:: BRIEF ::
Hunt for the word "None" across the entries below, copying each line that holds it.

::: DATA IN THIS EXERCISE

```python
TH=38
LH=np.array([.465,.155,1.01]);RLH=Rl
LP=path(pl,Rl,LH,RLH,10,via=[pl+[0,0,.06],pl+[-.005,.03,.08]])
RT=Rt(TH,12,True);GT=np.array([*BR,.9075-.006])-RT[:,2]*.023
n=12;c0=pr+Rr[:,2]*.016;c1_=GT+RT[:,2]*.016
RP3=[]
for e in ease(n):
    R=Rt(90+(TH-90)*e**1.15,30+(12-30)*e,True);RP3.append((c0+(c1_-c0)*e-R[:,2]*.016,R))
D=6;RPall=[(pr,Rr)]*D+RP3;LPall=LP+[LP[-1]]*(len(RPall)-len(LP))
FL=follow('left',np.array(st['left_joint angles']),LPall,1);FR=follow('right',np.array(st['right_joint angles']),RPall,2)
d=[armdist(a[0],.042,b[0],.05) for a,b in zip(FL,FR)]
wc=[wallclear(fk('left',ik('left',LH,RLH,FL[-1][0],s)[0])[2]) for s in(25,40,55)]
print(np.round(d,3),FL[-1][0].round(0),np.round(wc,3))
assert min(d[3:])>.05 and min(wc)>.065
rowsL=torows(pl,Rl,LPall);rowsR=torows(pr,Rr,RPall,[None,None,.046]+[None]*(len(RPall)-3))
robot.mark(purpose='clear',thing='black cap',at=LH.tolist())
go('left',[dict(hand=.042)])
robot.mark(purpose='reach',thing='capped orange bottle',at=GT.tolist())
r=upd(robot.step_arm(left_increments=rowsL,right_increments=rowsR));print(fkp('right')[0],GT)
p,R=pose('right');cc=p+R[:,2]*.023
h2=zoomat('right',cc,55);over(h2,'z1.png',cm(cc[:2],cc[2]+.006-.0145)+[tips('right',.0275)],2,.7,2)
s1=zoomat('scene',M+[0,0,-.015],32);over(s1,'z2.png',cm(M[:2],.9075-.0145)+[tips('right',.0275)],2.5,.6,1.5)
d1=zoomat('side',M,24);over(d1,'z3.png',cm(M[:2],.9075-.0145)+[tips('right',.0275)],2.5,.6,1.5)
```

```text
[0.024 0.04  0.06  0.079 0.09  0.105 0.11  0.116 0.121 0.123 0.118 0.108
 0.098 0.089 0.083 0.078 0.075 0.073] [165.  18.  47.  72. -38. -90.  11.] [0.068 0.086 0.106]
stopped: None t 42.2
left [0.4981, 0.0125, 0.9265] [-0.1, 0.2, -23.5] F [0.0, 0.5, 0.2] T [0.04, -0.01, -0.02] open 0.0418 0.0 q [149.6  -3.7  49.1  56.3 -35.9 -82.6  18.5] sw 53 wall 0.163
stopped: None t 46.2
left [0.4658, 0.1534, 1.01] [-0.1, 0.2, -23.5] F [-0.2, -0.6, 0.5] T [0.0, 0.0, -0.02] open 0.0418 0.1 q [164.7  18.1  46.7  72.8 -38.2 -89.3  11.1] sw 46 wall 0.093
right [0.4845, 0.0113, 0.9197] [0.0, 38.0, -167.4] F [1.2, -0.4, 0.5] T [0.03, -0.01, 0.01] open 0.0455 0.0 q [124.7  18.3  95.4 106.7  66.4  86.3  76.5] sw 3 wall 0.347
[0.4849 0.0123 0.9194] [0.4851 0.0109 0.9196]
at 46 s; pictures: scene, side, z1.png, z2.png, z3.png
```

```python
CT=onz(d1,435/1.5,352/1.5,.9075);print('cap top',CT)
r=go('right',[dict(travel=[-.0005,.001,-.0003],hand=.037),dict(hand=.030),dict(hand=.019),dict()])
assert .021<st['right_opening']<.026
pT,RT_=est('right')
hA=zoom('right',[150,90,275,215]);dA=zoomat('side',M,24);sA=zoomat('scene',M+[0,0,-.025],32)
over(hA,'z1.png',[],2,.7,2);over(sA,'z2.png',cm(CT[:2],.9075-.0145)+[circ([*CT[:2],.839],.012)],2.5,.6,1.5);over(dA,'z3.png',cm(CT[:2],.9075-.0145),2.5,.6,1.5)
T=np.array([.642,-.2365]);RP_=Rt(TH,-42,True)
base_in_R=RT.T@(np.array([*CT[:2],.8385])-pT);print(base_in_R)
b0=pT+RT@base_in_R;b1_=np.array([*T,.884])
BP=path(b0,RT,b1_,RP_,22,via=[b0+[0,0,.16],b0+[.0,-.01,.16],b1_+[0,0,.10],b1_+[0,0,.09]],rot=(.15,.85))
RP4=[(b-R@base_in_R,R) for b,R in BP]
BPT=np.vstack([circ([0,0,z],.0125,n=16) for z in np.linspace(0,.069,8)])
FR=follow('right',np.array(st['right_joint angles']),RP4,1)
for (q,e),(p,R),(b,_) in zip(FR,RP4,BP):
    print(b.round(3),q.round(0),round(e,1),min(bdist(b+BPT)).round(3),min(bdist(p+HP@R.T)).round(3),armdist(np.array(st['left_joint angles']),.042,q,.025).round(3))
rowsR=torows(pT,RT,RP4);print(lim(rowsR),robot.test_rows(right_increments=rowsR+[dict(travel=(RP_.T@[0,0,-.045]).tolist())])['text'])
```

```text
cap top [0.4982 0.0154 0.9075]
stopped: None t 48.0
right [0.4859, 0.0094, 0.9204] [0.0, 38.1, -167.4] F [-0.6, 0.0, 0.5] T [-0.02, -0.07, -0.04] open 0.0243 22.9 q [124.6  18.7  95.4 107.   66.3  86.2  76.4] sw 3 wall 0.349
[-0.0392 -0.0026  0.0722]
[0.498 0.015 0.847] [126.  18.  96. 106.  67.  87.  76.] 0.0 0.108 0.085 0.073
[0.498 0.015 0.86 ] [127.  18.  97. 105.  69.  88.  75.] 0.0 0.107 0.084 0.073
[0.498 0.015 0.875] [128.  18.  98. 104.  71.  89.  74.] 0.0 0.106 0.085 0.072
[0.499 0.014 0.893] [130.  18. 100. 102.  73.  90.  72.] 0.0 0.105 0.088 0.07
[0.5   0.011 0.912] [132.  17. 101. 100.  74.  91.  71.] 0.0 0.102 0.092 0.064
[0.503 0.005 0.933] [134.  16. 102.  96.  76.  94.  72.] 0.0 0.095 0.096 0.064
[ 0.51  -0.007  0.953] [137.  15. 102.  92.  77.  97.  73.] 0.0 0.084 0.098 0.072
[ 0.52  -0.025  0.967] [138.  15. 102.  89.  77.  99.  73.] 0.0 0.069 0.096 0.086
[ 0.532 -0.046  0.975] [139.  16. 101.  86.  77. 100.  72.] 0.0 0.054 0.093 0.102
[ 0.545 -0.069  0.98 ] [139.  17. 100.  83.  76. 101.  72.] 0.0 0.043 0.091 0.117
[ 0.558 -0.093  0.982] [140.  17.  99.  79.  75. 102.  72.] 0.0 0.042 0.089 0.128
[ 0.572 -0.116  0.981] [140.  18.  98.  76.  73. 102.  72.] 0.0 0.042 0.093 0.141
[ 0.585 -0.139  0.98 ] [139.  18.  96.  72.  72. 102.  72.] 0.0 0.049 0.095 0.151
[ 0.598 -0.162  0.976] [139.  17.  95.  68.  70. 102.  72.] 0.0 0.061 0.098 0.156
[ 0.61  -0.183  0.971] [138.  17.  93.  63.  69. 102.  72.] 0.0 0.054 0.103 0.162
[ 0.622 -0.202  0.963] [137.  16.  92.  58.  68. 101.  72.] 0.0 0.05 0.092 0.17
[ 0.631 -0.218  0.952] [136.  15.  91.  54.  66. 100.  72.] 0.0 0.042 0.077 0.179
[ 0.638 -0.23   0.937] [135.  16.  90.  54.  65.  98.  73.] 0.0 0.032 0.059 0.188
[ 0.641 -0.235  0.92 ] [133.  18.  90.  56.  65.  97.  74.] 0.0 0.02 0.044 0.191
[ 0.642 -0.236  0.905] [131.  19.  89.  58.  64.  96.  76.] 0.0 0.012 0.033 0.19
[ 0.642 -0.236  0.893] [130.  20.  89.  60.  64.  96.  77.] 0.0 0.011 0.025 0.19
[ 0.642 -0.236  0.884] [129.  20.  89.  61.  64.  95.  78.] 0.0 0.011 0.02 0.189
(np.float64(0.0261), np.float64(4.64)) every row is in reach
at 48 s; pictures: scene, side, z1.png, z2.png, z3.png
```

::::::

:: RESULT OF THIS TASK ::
rowsL=torows(pl,Rl,LPall);rowsR=torows(pr,Rr,RPall,[None,None,.046]+[None]*(len(RPall)-3))
stopped: None t 42.2
stopped: None t 46.2
stopped: None t 48.0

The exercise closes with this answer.